I have the Möbius transformation $f(z)=\frac{z-1}{1+z}$ and I am being asked to describe the image of $\{z\in\mathbb{C}|0\leq arg(z)\leq\theta\}$ under $f$, where $\theta\in(0,2\pi)$. I would know how to do this when $\theta$ is not arbitrary (e.g. say $\theta=\pi/2$) by considering the image of the $2$ boundary lines $\theta=0$ and say $\theta=\pi/2$, and then some point in the interior. But I don't know how to do it for some general $\theta$. I assume that $f(0)=-1$ and $f(\infty)=1$ are important to note, since $0,\infty$ are points on any line $arg(z)=\theta$, but to know the image of this line I would need the image of another, third point on it. This is where I am stuck, since considering $f(e^{i\theta})$ seems to get me nowhere.
Image of arbitrary sectors under Möbius transformation
complex numberscomplex-analysismobius-transformation
Best Answer
This covers the case $\theta \in (0, \pi)$, the other cases follow from the same ideas.
You also know that $f(-1) = \infty$, so the image of the real axis is the real axis. Since Moebius transformations send lines to lines or circles, the line $L$ containing the ray $arg(z)= \theta$ must be sent to a line or a circle containing $-1 = f(0)$ and $1 = f(\infty)$. But then $f(L)$ must be a circle $C$, since the only line containing $-1$ and $1$ is the real axis, which is its own image.
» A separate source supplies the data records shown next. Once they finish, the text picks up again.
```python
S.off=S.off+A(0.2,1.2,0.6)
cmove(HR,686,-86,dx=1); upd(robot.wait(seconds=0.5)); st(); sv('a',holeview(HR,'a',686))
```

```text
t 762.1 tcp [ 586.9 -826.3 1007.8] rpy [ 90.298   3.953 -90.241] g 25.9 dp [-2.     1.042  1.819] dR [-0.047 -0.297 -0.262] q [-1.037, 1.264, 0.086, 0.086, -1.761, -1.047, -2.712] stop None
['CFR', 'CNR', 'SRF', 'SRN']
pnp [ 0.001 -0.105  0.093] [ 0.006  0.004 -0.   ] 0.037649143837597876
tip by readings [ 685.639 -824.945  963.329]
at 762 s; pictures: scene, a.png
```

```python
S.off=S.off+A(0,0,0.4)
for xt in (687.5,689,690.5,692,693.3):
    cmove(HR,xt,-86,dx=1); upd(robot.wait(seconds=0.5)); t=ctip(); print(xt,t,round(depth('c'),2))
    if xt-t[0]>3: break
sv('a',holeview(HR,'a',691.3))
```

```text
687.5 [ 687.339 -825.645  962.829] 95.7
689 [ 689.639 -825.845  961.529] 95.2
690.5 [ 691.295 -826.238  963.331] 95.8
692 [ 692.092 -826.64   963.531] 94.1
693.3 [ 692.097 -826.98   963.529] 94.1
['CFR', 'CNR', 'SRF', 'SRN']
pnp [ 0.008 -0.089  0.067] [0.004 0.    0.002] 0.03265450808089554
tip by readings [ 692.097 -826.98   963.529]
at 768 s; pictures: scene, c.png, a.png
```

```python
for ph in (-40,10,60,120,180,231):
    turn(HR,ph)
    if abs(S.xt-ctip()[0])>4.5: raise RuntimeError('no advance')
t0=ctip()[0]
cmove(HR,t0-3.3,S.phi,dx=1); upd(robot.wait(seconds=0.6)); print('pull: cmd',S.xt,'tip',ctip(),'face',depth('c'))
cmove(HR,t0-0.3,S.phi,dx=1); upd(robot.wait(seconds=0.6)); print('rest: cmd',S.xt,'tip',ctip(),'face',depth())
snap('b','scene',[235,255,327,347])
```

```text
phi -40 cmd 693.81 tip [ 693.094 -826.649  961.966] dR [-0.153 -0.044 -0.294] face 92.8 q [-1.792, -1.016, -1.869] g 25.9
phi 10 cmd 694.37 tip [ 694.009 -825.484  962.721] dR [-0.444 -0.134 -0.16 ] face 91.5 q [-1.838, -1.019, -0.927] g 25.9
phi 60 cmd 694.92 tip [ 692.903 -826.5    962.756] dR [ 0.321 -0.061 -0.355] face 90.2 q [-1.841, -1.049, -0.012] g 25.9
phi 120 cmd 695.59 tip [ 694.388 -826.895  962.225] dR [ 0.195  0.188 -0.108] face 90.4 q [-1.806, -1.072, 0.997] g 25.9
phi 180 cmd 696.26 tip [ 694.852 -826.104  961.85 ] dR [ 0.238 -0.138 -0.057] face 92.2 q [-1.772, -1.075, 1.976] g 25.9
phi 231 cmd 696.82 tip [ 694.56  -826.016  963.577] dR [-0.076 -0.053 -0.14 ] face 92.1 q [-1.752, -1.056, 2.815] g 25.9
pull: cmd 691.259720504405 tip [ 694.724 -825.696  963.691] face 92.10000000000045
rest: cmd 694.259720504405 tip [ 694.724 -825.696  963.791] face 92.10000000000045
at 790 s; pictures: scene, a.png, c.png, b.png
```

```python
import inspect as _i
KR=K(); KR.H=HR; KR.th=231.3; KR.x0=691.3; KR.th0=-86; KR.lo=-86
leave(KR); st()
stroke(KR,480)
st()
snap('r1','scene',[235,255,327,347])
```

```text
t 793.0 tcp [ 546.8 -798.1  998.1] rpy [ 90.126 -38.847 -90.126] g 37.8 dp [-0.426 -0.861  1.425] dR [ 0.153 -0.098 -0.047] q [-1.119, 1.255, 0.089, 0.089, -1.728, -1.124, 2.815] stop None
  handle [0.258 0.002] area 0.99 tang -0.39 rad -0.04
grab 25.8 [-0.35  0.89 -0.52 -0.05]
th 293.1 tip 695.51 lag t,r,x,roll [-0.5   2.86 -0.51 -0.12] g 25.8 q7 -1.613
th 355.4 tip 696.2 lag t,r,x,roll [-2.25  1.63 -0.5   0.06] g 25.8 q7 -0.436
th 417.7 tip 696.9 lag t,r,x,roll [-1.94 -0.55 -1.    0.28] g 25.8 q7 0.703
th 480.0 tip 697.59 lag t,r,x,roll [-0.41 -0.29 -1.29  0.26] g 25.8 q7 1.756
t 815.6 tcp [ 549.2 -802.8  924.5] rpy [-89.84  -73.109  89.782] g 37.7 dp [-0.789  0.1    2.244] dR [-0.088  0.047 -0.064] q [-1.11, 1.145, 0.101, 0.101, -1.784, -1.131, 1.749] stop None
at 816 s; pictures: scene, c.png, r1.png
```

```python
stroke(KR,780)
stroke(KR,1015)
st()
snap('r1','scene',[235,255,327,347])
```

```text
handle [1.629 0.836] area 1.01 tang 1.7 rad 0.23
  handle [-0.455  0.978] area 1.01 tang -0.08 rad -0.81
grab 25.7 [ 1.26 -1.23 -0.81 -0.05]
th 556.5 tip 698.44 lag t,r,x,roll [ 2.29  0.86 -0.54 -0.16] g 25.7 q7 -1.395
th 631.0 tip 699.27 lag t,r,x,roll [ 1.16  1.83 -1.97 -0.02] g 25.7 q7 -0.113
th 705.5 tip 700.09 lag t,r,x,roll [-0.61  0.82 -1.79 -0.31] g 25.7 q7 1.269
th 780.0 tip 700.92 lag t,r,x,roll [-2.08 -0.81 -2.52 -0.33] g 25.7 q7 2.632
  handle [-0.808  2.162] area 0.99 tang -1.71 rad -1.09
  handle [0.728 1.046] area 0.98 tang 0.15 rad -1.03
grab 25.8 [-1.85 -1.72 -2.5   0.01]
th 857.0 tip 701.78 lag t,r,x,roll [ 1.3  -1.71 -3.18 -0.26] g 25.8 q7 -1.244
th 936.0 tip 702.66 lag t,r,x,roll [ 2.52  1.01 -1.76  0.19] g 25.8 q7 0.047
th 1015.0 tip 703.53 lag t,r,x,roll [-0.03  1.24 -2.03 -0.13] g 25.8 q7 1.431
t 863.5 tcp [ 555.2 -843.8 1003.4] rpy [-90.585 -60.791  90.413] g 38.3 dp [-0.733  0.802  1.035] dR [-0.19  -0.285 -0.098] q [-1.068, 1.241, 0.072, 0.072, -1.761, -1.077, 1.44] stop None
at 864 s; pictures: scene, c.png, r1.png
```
Now you only need to find $C$. But you know that Moebius transformations preserve angles, so the angle between $C$ and the real axis at $z = -1 = f(0)$ must be $\theta$ (since this is the angle between the preimages of the real axis and $C$). There is only one circle passing through -1 and 1 that satisfies this condition, so the image of the sector is the region bounded by $C$ and the real axis and contained in the upper half plane. It looks like this:
Using a little trigonometry you can get the center of $C$ (it must be on the imaginary axis, since $-1$ and $1$ are both on $C$) and its radius, if you want explicit inequalities describing the region.